The use of plants to remediate contaminated lands is of growing interest to the scientific community because of its ease of implementation, cost effectiveness and ability to stabilize contaminated soils. A novel Populus tremula x Populus alba mutant named fuzzy with an increased trichome density, an elevated growth rate, enhanced pest resistance and a predicted root phenotype was investigated for its ability to tolerate and accumulate arsenic and cadmium in soil. The chlorophyll, hydrogen peroxide and proline contents of fuzzy tissues were assayed, its tissue metal content was measured using ICP-MS and its wet biomass was quantified. Transgenic Arabidopsis thaliana overexpressing homologous gene of that overexpressed in the fuzzy poplar were grown on gel media and their roots were measured to corroborate the root phenotype of fuzzy poplars. The fuzzy poplar was found to have lower levels of hydrogen peroxide in its tissues after arsenic and cadmium exposure than control poplars, suggesting it has a reduced oxidative stress response when exposed to high levels of arsenic and cadmium. This low hydrogen peroxide content was not due to reduced arsenic and cadmium accumulation in fuzzy trees, as they did not accumulate different amounts of arsenic or cadmium than control plants. Proline and chlorophyll levels were not significantly different between metal treatments, or between fuzzy and control poplars. fuzzy poplars exhibited significantly higher root biomass than control poplars, and transgenic Arabidopsis thaliana overexpressing a homologous gene to the one that causes the fuzzy phenotype had significantly longer roots than control plants. All poplars exposed to arsenic and cadmium in this trial contained the majority of these compounds in their tissues in roots. The root biomass phenotype, low hydrogen peroxide content and root metal accumulation in the fuzzy poplar make it an ideal candidate for bioremediation and soil stabilization of contaminated soils.
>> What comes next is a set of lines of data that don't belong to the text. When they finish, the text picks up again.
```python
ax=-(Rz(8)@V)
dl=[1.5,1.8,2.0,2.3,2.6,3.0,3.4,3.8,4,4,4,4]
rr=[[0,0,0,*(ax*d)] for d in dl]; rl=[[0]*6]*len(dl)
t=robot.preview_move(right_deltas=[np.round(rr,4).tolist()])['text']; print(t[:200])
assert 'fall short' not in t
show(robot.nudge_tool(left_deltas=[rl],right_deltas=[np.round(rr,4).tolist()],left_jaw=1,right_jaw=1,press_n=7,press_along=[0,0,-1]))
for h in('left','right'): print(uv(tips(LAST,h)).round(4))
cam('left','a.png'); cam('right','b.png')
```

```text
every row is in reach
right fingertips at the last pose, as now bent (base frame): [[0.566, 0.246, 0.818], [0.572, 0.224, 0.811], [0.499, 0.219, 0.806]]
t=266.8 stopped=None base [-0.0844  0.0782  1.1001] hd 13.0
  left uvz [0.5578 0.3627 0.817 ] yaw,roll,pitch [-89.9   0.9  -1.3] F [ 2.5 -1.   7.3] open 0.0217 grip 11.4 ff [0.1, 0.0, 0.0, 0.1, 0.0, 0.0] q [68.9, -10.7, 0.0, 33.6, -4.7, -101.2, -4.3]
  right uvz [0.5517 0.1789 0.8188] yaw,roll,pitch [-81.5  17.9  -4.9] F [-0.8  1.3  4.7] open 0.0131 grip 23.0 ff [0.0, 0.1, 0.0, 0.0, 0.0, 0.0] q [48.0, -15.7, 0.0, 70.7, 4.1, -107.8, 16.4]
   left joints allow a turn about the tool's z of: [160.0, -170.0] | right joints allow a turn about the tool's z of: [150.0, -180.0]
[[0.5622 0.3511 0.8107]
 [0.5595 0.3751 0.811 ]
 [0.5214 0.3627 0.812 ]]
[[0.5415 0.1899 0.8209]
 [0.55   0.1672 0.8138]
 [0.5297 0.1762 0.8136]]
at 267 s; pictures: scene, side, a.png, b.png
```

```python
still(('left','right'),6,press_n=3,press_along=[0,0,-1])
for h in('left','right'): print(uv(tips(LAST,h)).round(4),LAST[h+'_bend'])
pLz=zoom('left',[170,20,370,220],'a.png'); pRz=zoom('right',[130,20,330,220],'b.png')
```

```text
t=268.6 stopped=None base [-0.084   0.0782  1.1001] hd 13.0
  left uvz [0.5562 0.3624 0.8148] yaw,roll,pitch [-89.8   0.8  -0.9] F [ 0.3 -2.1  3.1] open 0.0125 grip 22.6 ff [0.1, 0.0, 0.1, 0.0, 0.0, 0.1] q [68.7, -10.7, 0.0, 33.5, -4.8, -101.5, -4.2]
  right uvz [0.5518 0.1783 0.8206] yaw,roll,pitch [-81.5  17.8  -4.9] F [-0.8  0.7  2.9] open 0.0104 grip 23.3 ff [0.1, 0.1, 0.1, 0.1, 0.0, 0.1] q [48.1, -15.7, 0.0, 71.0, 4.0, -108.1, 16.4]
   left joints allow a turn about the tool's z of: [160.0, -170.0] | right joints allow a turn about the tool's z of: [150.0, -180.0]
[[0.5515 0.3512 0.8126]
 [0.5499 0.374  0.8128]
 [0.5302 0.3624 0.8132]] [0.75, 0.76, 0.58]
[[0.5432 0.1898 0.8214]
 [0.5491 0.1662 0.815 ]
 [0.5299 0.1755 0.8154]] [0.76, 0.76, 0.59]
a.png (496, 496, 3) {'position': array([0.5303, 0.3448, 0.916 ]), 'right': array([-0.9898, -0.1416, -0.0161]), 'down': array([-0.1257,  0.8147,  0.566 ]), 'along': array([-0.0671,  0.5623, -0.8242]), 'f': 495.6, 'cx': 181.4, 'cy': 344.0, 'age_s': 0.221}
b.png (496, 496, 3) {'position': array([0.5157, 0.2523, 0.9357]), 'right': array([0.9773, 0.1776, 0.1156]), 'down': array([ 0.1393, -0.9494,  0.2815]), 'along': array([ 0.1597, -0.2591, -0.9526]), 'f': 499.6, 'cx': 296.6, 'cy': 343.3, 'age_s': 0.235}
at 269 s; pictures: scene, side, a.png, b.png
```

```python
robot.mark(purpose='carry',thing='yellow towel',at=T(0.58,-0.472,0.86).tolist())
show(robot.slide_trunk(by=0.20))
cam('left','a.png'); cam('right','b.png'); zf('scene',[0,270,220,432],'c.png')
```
Tuesday Sept. 17 // Driving metabolic flux and avoiding carbon loss; lessons from opiate alkaloid biosynthesis
Department of Biological Sciences,
Brock University, St. Catharines, ON
Opium poppy has been in use as a medicinal plant since before the dawn of civilization. Today, it remains the only source for natural opiate analgesics, codeine and morphine, and precursors used to synthesize derivatives such as the overdose antidote, naloxone. Total chemical synthesis of opiates is not commercially feasible due to complex stereochemistry. Engineering microbes with alkaloid biosynthetic machinery from opium poppy has the potential of providing a sustainable global supply of opiate pharmaceuticals. However, microbial bioproduction often suffers from carbon loss to alternative pathways. In the latter stages of opiate biosynthesis, thebaine is converted, via codeine, to morphine. When this pathway is simulated in vitro or in microbial systems, two undesirable isomers accumulate: neopine and neomorphine. We addressed this aberrant pathway in two studies: 1) In the penultimate step of morphine biosynthesis COR reduces codeinone to codeine. However, codeinone exists in an apparent equilibrium with its isomeric form, neopinone. We showed that COR irreversibly reduces neopinone to neopine. Using natural and synthetic protein variation we also identified four residues that can confer COR with higher protein stability and performance, improving metabolic flux. 2) We sought an explanation for why the plant does not accumulate the isomeric byproducts. Using a proteomics approach, we found a novel enzyme, neopinone isomerase (NISO) that catalyzes the assumed spontaneous conversion of neopinone to codeinone. NISO provides the substrate for COR to produce codeine and precludes the formation of neopine. Inclusion of NISO in yeast strains engineered to convert thebaine to natural or semisynthetic opiates dramatically enhances formation of the desired products and avoids carbon loss.